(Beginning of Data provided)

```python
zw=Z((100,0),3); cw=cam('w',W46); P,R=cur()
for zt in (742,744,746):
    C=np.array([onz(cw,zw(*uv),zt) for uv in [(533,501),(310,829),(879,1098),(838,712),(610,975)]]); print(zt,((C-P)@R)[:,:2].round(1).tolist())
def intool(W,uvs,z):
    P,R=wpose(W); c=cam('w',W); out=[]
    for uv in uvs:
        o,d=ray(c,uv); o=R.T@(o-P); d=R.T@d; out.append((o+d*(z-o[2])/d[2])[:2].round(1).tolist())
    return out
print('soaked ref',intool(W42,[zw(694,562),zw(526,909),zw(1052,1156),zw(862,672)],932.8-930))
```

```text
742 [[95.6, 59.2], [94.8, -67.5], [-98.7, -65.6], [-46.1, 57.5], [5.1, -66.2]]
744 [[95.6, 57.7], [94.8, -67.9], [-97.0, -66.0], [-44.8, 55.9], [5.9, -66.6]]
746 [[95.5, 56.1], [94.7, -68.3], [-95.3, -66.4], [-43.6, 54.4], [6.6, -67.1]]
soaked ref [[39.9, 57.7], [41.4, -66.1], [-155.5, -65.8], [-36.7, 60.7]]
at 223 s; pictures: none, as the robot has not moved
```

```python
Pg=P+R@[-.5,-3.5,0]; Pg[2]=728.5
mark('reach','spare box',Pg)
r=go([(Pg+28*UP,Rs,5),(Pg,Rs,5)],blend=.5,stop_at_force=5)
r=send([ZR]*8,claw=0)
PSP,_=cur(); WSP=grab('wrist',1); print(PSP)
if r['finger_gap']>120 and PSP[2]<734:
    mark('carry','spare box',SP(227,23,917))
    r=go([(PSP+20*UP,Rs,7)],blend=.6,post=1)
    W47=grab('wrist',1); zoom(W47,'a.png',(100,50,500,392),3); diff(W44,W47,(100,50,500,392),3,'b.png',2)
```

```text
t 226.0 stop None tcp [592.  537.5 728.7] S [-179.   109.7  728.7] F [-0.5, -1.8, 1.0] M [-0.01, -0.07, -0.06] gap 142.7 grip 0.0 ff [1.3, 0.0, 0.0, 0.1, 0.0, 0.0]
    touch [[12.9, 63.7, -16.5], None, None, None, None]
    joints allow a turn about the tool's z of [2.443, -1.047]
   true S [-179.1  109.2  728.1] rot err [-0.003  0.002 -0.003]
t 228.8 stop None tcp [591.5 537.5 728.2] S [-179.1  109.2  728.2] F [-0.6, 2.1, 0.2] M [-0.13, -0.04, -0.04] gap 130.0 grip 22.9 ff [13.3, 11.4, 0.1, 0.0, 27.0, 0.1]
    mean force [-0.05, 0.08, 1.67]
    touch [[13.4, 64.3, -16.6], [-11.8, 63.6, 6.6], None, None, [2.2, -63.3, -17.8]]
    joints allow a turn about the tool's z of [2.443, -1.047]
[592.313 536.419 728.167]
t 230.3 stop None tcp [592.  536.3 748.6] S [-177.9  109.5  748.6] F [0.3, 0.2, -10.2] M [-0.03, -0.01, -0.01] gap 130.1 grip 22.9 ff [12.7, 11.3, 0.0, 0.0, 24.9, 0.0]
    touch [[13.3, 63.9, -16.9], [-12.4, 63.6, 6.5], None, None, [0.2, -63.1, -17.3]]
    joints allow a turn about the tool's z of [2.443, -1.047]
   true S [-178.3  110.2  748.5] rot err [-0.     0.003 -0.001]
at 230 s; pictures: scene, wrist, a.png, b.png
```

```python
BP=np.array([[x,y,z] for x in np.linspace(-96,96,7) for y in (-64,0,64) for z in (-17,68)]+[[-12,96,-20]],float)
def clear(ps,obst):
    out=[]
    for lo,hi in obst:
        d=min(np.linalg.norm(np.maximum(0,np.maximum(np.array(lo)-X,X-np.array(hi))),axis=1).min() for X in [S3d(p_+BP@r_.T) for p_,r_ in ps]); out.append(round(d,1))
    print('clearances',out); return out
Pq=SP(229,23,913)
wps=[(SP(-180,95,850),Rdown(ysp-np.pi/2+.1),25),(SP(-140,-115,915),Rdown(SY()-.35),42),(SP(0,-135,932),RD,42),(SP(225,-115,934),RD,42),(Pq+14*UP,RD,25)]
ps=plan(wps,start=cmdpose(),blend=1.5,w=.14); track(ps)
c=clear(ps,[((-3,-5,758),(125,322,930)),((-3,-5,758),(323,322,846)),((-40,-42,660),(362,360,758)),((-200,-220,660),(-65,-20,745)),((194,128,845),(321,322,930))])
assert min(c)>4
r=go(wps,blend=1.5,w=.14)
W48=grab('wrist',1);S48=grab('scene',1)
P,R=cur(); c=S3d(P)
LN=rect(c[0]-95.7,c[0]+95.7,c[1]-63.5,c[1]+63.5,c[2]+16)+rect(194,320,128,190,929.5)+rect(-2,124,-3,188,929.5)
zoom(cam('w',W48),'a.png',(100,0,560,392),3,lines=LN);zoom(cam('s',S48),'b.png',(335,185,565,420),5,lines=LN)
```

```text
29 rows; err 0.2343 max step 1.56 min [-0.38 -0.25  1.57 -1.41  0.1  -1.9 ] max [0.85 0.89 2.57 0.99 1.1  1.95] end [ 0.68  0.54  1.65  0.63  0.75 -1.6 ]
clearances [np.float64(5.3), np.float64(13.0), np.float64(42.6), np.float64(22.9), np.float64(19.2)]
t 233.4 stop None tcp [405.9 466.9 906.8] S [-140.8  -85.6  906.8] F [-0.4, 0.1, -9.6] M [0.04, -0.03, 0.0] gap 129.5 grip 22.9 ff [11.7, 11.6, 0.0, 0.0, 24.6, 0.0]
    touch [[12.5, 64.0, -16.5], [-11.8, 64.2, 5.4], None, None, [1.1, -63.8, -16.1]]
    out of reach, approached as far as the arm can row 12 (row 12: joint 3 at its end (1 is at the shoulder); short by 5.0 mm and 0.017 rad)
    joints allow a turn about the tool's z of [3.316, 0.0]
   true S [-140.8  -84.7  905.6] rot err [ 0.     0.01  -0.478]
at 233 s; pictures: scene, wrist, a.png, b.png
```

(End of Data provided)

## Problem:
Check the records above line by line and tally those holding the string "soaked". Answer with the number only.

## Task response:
2